Kindred
Kindred

Reputation: 1269

Swift closure omission example?

When I read the Swift documentation provided by Apple, I found some concept not clear for me...

When a closure’s type is already known, such as the callback for a delegate, you can omit the type of its parameters, its return type, or both. Single statement closures implicitly return the value of their only statement.

let mappedNumbers = numbers.map({ number in 3 * number })
print(mappedNumbers)

What does it means the callback for a delegate? Could you give me an example? If both are omitted, should we need the in keyword?

Upvotes: 0

Views: 284

Answers (2)

Sulthan
Sulthan

Reputation: 130132

There is nothing simpler. In this case the meaning of delegate is that the closure is used as a variable. Consider the following example:

class Downloader {
    var onDownloaded: ((Data) -> Void)?
    func startDownloading() {
       ...
    }
}

Used as:

let downloader = Downloader()
downloader.onDownloaded = { data in
    print("Downloaded: \(data.count) B")
}
downloader.startDownloading()

As you can see, I did not specify neither the type or the return value in the closure, because the left side of the expression (.onDownloaded =) provides them.

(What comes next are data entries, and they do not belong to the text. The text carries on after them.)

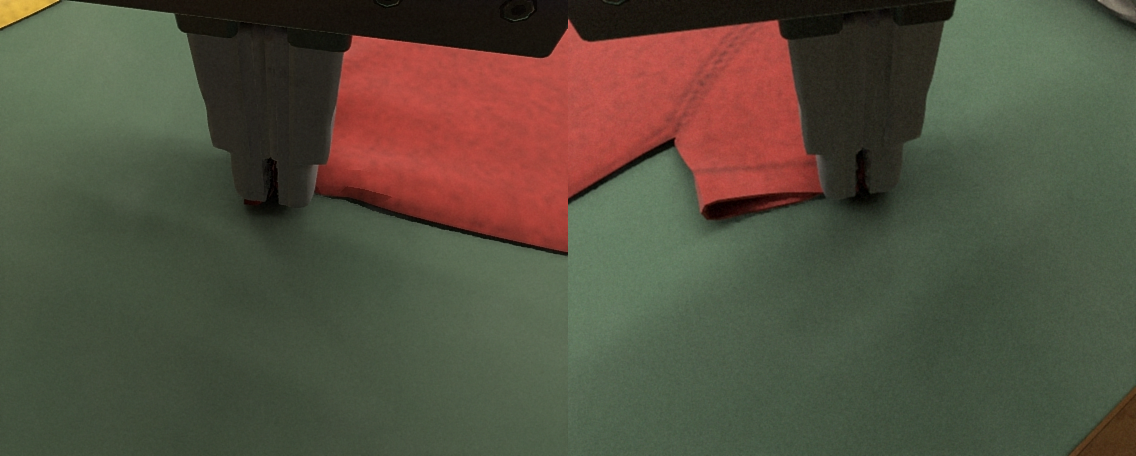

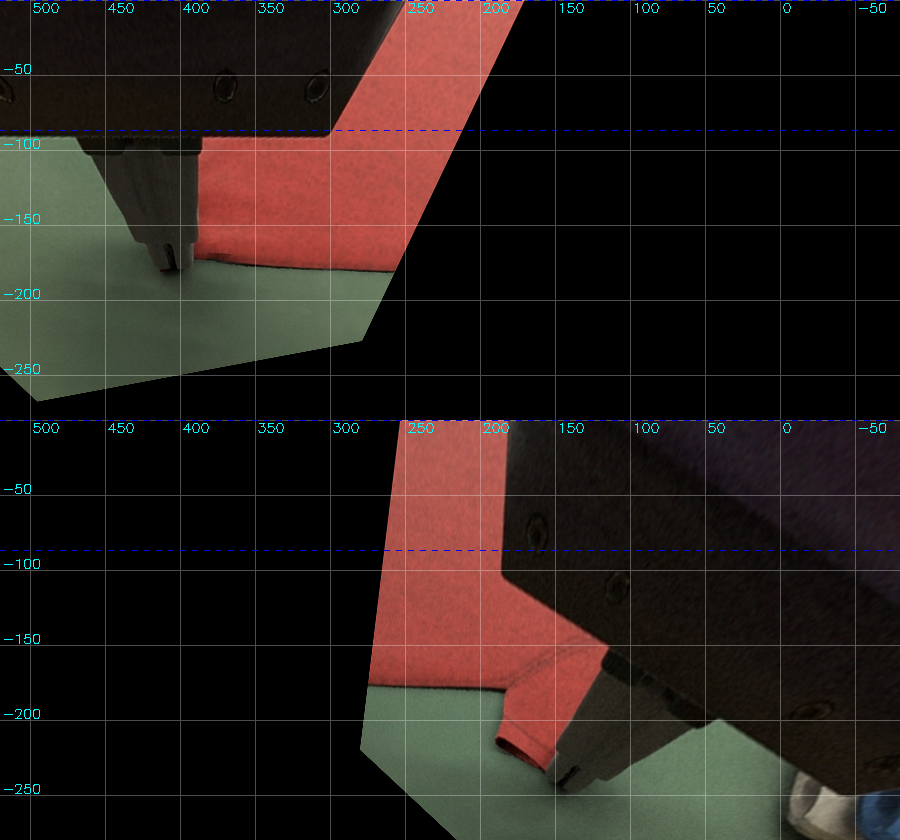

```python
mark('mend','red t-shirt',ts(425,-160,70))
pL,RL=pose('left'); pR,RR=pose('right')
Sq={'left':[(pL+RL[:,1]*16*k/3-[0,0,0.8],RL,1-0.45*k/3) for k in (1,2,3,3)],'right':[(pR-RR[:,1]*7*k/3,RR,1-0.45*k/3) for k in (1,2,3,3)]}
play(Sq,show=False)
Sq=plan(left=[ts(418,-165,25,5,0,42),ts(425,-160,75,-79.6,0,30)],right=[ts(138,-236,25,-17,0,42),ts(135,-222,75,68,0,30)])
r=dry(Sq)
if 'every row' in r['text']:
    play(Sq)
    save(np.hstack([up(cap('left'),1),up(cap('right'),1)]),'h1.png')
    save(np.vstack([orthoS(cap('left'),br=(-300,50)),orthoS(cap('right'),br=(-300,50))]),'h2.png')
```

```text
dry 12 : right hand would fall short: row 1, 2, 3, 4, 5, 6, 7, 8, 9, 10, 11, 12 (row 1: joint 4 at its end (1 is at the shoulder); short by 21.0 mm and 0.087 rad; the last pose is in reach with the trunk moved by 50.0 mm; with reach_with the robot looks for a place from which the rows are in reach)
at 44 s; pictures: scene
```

The same applies for method parameters:

func startDownloading(onDownloaded: ((Data) -> Void)?) {
    ...
}

However, we still need in in the closure. The keyword separates the parameter names from the closure body. Of course, we could make the parameters anonymous:

downloader.onDownloaded = {
    print("Downloaded: \($0.count) B")
}

Upvotes: 1

bajocode
bajocode

Reputation: 360

It states that the parameter type can be inferred from the delegate. A delegate is a protocol, which is where you define the types of the method parameters. This means that when implementing the delegate method, the compiler already knows about the method types through the declared protocol.

An example:

let sortedAnimals = animals.sort { (one: String, two: String) -> Bool in
  return one < two
}

The first simplification is related to the parameters. The type inference system can calculate the type of the parameters in the closure:

let sortedAnimals = animals.sort { (one, two) -> Bool in return one < two }

The return type can also be inferred:

let sortedAnimals = animals.sort { (one, two) in return one < two }

The $i notation can substitute the parameter names:

let sortedAnimals = animals.sort { return $0 < $1 }

In single statement closures, the return keyword can be omitted:

let sortedAnimals = animals.sort { $0 < $1 }

For strings, there's a comparison function which makes string comparison even shorter:

let sortedAnimals = animals.sort(<)

Each step outputs the same result and it is for you to decide what is concise, but readable at the same time.